The family/social structure itself. In a way, it is healpful because arranged marriages happens WITHIN the same communities, so the major differences are avoided.


quote:
can you just fall in love with a girl and decide to marry her?

Yes, no worries at all, but in some cases parents or family may not really agree (depends on various factors)

quote:
When the arrangement was made, did you have any saying on the matter?

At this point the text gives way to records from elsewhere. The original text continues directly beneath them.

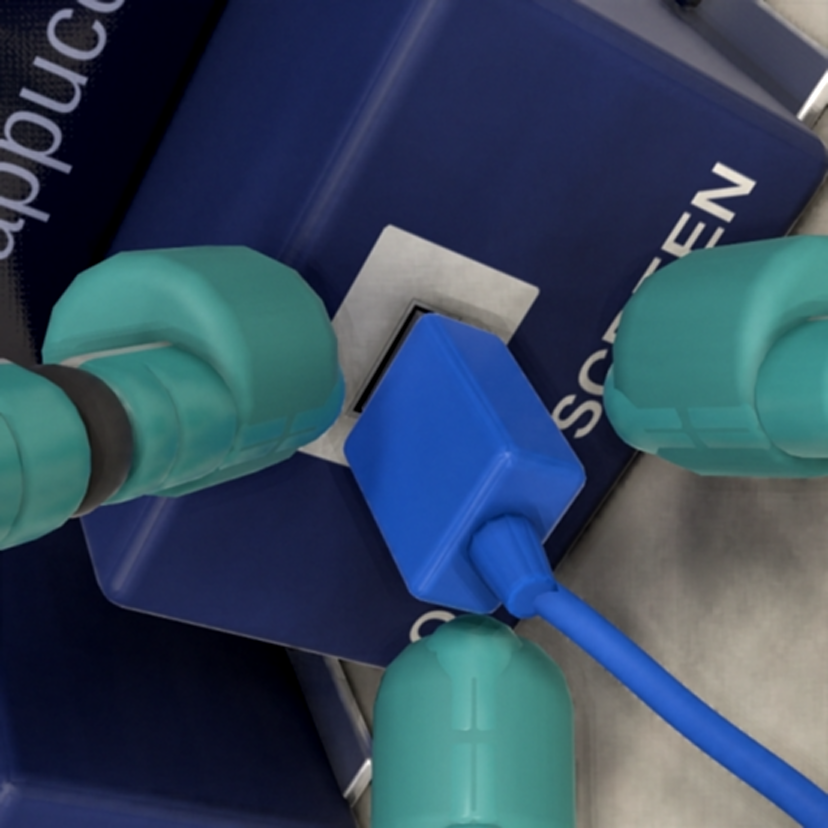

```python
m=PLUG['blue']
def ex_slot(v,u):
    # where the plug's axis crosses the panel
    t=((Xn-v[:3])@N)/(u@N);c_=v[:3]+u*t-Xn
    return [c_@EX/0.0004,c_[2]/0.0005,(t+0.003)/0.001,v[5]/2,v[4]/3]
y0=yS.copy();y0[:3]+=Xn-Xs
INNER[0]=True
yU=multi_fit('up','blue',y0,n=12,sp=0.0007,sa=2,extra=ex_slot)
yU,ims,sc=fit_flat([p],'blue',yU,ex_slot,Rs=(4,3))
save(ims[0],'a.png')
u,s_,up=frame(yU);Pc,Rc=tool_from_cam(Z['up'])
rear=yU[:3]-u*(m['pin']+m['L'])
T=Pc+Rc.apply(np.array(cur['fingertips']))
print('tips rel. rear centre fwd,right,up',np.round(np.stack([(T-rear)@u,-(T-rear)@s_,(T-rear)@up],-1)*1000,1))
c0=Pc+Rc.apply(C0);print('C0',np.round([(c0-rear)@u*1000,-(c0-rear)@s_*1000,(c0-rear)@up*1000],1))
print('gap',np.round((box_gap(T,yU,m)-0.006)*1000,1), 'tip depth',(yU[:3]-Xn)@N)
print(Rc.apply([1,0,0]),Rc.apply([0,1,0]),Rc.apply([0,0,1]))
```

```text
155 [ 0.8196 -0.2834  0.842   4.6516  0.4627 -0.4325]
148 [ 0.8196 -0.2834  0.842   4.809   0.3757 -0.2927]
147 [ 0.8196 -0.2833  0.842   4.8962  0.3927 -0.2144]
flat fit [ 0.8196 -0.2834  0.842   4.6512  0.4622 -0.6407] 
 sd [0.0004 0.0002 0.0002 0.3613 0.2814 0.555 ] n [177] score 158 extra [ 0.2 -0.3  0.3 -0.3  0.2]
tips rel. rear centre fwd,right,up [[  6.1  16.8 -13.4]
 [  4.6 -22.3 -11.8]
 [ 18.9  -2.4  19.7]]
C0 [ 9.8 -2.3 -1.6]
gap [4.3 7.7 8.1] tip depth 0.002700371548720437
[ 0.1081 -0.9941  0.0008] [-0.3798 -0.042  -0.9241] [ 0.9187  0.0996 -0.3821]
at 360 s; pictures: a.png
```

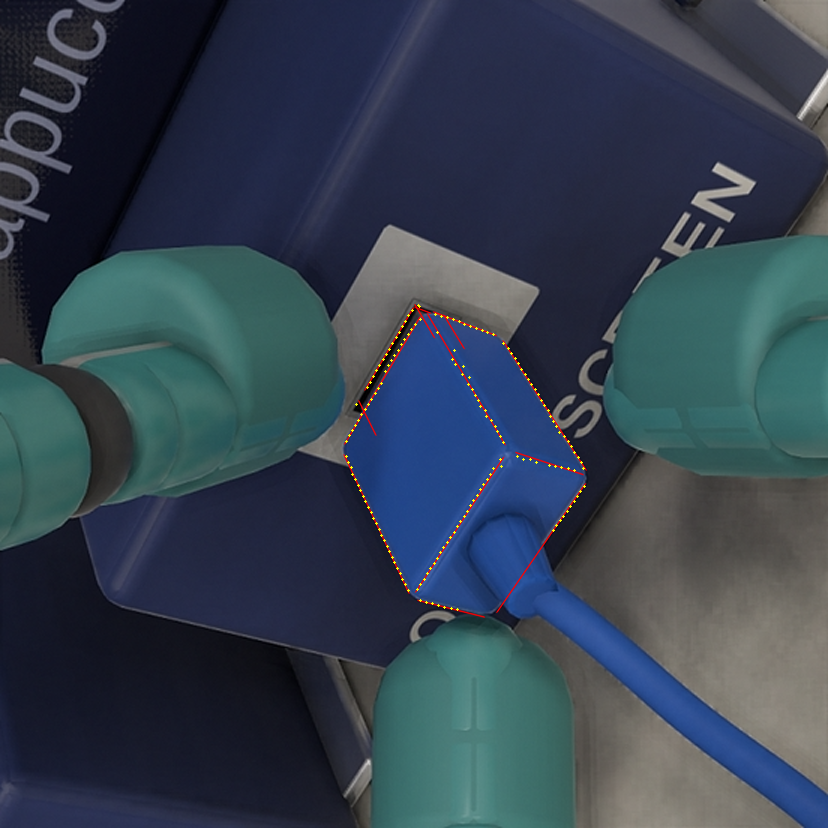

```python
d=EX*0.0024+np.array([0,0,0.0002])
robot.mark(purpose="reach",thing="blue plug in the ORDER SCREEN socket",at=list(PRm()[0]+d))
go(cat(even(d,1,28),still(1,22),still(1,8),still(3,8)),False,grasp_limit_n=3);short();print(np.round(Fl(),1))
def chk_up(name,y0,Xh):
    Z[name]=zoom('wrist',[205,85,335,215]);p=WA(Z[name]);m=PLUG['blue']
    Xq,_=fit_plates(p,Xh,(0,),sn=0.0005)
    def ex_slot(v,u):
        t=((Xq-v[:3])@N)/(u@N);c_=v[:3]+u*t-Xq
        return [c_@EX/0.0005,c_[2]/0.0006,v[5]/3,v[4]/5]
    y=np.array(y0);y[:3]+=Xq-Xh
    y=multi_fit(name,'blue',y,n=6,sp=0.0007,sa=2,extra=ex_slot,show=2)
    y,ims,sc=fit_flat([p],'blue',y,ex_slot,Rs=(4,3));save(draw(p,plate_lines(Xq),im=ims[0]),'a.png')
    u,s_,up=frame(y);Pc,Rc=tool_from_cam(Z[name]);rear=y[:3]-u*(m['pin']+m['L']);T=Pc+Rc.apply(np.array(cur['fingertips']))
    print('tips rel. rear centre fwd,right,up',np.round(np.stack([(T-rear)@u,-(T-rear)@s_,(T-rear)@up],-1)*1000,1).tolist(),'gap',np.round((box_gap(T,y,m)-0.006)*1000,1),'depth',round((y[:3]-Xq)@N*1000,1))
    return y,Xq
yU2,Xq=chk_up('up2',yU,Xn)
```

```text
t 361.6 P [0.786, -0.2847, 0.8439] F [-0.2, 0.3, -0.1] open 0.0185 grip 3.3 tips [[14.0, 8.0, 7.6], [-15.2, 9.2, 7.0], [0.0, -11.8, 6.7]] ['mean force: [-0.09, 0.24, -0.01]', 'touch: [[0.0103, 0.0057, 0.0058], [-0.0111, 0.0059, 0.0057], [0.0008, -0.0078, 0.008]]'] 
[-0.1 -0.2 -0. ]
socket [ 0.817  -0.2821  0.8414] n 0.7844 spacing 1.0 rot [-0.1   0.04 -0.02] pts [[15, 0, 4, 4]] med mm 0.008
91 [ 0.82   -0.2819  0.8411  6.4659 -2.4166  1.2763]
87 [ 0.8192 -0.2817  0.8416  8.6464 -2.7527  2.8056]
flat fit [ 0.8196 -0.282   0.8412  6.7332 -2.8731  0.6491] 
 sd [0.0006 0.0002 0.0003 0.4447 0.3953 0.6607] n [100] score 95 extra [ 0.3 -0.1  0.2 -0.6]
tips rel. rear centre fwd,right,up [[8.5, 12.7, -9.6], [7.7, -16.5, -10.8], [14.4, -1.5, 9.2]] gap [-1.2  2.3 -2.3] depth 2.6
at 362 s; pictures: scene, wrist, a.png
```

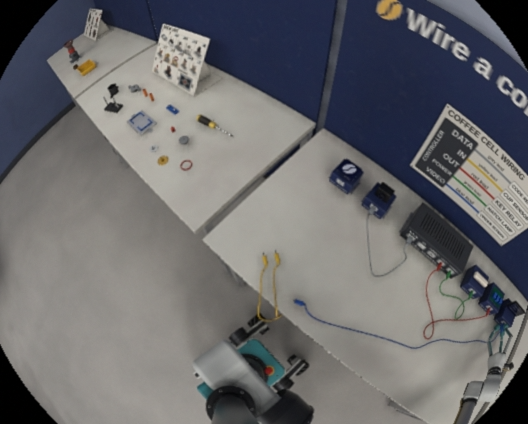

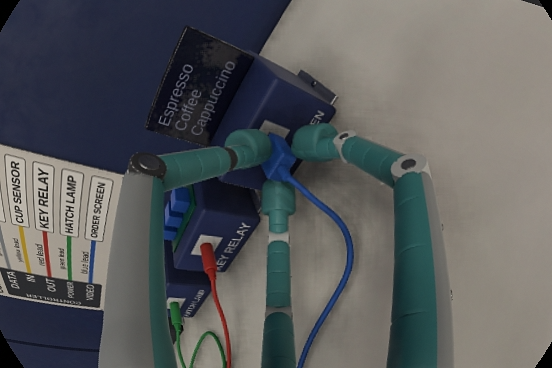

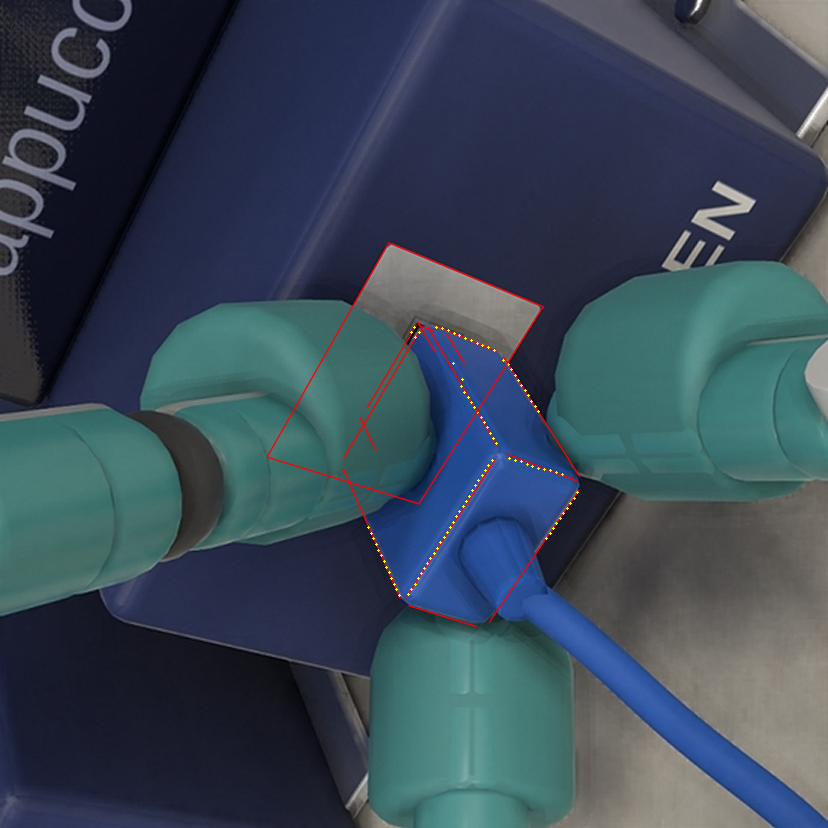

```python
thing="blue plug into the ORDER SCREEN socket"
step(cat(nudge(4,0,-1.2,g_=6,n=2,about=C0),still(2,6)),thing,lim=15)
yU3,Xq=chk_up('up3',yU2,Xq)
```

Well, no one can force anyone into marriage, so I did have a say, but as I mentioned, for me, since I over-rode my intuitions with emotions, I misjudged. In my case, I was living away from my home for almost 8 years, and only my dad's passing away brought me back to my hometown. He had cancer and the final days were emotionall super charged, and after that mom was emotionally weak. In the mean time my sister got married (purepy a love marriage, she dated this guy for almost 4 years, they are now settled in Melbourne, Australia and happy). Now, we also have the process of horoscope matching etc etc to find the "right" girl. In my case, even after analyzing almost 200+ charts, none was found to match mine. My grandma who was 84 at that time also was preassuring me to get married before she "close her eyes" hahaha, and they also wanted my marriage to happen before my sister moved to Australia. With all these factors, when a chart matched up, the marriage was rushed, and it happened in 2 weeks!

In my case, as I see it, it was purely a Karmic connection, which eventually led closing down my business, and learning a big lesson in life as well. I virtually erased 33 years of life, and started over in 2006, keeping the lessons learned, and erasing the experience. But looking back, I am a stronger person, more balanced person, and more sensible person, because I have got connected to my self. Moreover, I also met this wonderful soul, who has helped me in the process - not to mention all the wonderful friends who have come into my life - online or real life doesn't matter to me.


I can go on and on and on with my philosophical ramblings, because in my life, those philosophises are facts which I have realized...... but carcerg would go nuts his thread getting highjacked.................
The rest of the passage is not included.